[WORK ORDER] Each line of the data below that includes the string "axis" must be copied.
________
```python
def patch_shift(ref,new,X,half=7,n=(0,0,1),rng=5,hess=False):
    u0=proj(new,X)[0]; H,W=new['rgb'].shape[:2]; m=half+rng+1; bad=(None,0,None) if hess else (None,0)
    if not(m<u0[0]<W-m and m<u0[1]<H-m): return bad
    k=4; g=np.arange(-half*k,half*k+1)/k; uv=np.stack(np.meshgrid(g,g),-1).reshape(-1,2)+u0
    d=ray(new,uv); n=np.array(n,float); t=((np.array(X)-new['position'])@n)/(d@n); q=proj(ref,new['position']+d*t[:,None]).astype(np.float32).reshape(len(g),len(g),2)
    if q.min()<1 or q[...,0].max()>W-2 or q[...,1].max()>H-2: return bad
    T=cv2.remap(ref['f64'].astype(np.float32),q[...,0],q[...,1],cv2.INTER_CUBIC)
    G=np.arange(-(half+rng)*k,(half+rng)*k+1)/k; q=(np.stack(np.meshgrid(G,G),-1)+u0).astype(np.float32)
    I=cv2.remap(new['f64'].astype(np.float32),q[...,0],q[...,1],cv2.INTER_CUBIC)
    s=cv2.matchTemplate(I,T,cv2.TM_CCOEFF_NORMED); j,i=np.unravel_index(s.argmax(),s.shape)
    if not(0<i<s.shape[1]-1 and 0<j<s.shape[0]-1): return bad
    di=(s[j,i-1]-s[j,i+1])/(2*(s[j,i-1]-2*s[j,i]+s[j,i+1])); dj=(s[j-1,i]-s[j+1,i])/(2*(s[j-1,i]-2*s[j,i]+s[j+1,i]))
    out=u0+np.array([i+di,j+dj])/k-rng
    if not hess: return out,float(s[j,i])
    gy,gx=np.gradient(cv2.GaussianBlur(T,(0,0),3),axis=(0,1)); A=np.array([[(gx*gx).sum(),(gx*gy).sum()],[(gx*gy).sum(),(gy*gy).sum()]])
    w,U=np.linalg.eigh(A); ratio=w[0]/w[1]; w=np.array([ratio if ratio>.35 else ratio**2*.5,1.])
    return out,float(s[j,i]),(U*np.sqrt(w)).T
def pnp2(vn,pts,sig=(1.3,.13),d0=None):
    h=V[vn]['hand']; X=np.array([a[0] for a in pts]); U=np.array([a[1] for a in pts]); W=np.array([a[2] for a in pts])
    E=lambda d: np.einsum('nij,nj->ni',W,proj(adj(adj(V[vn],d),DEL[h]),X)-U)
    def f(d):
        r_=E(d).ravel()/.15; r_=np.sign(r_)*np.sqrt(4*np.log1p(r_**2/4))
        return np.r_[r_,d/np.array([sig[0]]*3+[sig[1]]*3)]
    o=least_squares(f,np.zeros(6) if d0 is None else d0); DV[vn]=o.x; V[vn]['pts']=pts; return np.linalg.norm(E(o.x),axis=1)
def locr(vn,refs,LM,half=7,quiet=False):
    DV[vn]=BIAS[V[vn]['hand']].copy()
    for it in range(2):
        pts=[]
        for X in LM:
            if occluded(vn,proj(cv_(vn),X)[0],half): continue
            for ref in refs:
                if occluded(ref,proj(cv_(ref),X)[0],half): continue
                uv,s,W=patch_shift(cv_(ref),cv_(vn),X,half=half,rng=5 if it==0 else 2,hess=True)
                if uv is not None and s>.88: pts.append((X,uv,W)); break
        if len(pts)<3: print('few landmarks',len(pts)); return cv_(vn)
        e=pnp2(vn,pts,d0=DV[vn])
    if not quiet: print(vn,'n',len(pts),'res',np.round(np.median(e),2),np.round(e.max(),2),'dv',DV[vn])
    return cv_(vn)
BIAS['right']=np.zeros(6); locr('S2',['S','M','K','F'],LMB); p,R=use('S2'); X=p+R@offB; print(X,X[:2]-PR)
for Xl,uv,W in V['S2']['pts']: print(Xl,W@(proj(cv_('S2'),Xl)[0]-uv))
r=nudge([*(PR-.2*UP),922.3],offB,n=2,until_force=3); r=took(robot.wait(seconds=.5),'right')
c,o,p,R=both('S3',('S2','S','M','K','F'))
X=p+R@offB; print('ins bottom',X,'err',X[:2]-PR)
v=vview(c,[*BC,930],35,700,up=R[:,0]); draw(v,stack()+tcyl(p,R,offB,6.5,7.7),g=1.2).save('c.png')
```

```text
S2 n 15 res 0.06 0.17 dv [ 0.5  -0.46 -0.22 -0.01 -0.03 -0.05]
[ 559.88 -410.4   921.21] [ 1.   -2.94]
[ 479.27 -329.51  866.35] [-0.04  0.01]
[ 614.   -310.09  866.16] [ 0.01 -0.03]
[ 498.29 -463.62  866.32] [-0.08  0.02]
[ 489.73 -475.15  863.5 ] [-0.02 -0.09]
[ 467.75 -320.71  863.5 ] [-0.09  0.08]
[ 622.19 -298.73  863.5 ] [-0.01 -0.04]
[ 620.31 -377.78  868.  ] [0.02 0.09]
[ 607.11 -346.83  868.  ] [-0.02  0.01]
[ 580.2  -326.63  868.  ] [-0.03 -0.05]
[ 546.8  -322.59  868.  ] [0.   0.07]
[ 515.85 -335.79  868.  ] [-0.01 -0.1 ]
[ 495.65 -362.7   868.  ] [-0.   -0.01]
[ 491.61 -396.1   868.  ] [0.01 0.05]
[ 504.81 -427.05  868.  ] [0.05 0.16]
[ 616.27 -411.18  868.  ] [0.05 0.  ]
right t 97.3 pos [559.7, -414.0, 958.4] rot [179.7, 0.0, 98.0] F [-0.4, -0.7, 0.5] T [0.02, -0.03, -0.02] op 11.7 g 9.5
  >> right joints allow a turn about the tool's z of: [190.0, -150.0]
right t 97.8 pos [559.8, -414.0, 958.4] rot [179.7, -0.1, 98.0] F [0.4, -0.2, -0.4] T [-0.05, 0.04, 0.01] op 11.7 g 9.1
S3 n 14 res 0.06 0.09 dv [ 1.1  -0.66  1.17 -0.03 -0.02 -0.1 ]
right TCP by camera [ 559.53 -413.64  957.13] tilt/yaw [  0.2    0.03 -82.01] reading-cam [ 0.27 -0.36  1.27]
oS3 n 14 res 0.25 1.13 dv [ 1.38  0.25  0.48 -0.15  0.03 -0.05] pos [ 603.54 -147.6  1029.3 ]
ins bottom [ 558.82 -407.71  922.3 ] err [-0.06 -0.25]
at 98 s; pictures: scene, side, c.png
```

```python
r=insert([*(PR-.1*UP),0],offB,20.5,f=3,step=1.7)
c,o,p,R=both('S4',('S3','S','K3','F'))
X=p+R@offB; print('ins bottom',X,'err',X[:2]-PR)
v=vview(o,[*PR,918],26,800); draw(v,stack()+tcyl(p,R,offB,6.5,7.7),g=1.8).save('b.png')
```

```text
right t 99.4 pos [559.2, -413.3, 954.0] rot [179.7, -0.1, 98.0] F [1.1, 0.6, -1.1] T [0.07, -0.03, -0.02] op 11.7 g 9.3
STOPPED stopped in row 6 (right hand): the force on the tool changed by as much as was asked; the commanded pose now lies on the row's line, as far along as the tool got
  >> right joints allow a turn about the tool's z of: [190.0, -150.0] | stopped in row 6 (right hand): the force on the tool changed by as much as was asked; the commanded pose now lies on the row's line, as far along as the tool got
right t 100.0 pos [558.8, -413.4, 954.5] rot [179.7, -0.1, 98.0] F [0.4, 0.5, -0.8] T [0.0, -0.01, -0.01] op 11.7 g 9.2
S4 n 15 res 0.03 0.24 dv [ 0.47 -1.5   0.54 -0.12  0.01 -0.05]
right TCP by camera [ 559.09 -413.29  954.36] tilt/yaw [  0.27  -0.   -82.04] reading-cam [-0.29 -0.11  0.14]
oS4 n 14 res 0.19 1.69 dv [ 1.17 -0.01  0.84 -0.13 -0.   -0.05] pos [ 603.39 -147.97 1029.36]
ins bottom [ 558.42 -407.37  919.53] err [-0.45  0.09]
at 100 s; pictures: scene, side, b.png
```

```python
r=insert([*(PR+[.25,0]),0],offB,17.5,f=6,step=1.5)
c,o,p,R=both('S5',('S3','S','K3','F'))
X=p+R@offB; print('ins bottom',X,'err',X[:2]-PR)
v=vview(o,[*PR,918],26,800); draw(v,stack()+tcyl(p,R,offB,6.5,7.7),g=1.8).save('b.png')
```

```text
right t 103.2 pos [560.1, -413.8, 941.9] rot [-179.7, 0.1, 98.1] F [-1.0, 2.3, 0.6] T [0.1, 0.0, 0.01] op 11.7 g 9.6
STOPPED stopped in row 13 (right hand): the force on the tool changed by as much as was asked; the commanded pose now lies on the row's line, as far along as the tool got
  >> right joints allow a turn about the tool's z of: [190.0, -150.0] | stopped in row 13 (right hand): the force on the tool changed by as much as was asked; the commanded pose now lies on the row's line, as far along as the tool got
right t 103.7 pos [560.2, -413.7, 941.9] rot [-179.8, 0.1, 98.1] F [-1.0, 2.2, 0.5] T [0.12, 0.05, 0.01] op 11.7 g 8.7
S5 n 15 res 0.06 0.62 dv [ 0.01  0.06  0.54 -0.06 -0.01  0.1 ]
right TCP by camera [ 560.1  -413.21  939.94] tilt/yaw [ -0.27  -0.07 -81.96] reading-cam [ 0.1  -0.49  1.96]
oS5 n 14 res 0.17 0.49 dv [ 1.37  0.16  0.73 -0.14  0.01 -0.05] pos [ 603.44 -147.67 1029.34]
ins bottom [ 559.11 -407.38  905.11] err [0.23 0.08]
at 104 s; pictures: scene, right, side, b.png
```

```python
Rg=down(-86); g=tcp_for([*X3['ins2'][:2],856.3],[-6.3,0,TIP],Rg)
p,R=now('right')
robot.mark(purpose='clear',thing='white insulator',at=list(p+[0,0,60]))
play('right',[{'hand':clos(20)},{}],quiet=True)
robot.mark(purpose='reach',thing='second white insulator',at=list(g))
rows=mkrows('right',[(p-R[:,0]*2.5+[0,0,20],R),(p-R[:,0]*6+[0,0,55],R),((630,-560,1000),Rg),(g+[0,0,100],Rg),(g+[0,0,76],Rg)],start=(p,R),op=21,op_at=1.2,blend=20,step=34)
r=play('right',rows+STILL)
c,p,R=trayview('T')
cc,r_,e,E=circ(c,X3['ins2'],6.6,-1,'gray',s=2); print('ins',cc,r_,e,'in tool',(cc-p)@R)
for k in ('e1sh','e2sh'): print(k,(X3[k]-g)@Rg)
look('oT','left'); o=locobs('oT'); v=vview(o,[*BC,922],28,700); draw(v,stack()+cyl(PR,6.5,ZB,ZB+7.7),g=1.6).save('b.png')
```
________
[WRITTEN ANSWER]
    gy,gx=np.gradient(cv2.GaussianBlur(T,(0,0),3),axis=(0,1)); A=np.array([[(gx*gx).sum(),(gx*gy).sum()],[(gx*gy).sum(),(gy*gy).sum()]])
    o=least_squares(f,np.zeros(6) if d0 is None else d0); DV[vn]=o.x; V[vn]['pts']=pts; return np.linalg.norm(E(o.x),axis=1)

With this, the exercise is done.